Former Metn MP Ghassan Moukheiber, the attorney who introduced the law, appeared alongside representatives of Gherbal at a news conference Tuesday and said the public needs to increase pressure for the law to be fully implemented.

“We attorneys say that a case is won twice – the first time when the ruling comes down and the second time when it is implemented,” he said. “It’s the same with laws.”

Newly elected East Beirut MP Paula Yacoubian also appeared at the event and promised to push for full implementation, calling the law “critical” for the well-being of Lebanon. “Corruption hides behind the blocking of information and behind misinformation,” she said.

The Right to Access to Information Law, passed in January 2017 after years of negotiations, mandates that public agencies should publish certain records on their websites, including budgets, annual reports and financial transactions of more than LL5 million ($3,300).

It also lays out a procedure by which members of the public can request data and records.

The procedure in most cases requires agencies to provide the requested records within 15 working days.

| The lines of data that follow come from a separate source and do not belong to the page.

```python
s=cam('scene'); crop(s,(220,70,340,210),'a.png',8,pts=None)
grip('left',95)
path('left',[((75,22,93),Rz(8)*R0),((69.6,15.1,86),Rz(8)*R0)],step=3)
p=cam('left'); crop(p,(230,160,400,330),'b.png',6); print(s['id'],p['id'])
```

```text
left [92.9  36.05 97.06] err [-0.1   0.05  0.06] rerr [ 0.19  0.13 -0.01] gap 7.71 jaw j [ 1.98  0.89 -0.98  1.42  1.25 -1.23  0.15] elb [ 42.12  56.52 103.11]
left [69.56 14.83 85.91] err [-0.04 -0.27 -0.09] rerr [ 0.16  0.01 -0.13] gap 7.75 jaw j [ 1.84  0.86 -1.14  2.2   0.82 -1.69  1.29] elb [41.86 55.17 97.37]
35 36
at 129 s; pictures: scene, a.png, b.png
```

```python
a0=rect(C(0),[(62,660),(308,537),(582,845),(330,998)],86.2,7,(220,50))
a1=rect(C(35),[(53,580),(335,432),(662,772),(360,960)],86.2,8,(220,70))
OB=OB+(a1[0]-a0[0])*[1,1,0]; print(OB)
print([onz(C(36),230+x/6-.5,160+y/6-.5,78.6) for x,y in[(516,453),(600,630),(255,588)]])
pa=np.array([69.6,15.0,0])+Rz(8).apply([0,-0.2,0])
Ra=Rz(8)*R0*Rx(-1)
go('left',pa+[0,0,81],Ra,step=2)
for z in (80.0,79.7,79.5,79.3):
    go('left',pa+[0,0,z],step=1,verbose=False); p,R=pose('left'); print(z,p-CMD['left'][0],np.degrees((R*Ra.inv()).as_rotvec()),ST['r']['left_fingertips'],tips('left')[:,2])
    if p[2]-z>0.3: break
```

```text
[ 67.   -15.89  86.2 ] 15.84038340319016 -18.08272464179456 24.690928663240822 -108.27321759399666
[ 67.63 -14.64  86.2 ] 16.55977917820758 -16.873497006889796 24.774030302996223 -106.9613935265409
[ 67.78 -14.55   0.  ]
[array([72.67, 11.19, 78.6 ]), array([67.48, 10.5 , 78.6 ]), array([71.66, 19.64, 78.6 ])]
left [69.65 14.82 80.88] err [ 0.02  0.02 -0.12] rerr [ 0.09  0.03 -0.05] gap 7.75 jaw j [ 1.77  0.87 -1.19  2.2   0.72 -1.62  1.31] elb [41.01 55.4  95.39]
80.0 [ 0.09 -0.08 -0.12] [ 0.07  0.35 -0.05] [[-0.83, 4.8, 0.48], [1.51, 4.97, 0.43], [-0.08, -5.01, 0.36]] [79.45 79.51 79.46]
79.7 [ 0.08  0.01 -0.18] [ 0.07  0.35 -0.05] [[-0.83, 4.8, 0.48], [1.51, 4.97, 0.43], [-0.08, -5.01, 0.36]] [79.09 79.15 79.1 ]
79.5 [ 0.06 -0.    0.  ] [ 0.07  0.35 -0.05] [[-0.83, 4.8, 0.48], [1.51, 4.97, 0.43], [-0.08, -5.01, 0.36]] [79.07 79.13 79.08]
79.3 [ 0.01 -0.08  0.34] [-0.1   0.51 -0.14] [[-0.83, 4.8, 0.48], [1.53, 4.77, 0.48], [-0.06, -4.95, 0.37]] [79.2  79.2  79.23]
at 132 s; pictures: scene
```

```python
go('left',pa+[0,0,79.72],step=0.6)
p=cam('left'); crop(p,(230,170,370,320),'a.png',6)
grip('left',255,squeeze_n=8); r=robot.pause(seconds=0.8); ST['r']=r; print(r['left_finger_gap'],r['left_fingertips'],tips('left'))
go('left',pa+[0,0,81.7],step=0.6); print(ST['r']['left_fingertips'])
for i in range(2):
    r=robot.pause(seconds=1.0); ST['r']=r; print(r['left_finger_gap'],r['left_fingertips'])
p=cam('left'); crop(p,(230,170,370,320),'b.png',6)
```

Information exempt from release includes private, personal records and information that, if released, could harm public safety or national security. If the request is denied, the law states that the requester may appeal to the National Anti-Corruption Commission – which has yet to be formed.

The researchers found issues at all stages of the process.

In the first place, the report noted, “after we started communicating with the concerned bodies, we found out that most of them were unaware of [the law].”

Mohammad Moghabat, a project manager and researcher for Gherbal, added, “Some days we sat for an hour or hour and a half in the middle of the agency office just explaining to them what the law is.”

Some agencies refused to accept the requests or claimed not to be subject to the law; others required an appointment to submit requests, would not provide written confirmation that they had received them or simply ignored them. According to the report, the only agencies that appeared to have set up a mechanism for citizens to submit requests in compliance with the law were the Lebanese Petroleum Administration and the Office of the Minister of State for Administrative Development.

“We found that some administrations are committed to implementing the Access to Information Law instead of invoking pretexts to reject its implementation in their administration while hiding the details of their work,” the group found.

“The latter contradicts human rights principles, transparency, efforts to combat corruption, as well as the provisions of the Constitution and the international obligations of the Lebanese state.”

The researchers were not the only ones who found the law to be unevenly applied. Jeremy Arbid, the economics and policy editor of Lebanon’s Executive Magazine, said he had requested records from different government bodies some 10 to 15 times since the law took effect, with mixed results.

The Council for Development and Reconstruction, for instance, provided the requested records regarding trash collection and landfill contracts; by contrast, he said, the Finance Ministry was a “black hole” that never responded to requests.

Arbid said a fully implemented law would “go a long way toward filling in the gaps in how to measure public sector performance.”

“It’s not even an issue all the time of trying to go after corruption ... but just to shed a light on how the data look,” he said.

The Gherbal report recommended that the government should speed up the formation of the National Anti-Corruption Commission; provide training to agency staff on the Access to Information Law; improve websites to allow for the publication of the required information; and establish an official website with a listing of all government departments that would allow members of the public to request information from more than one agency at a time.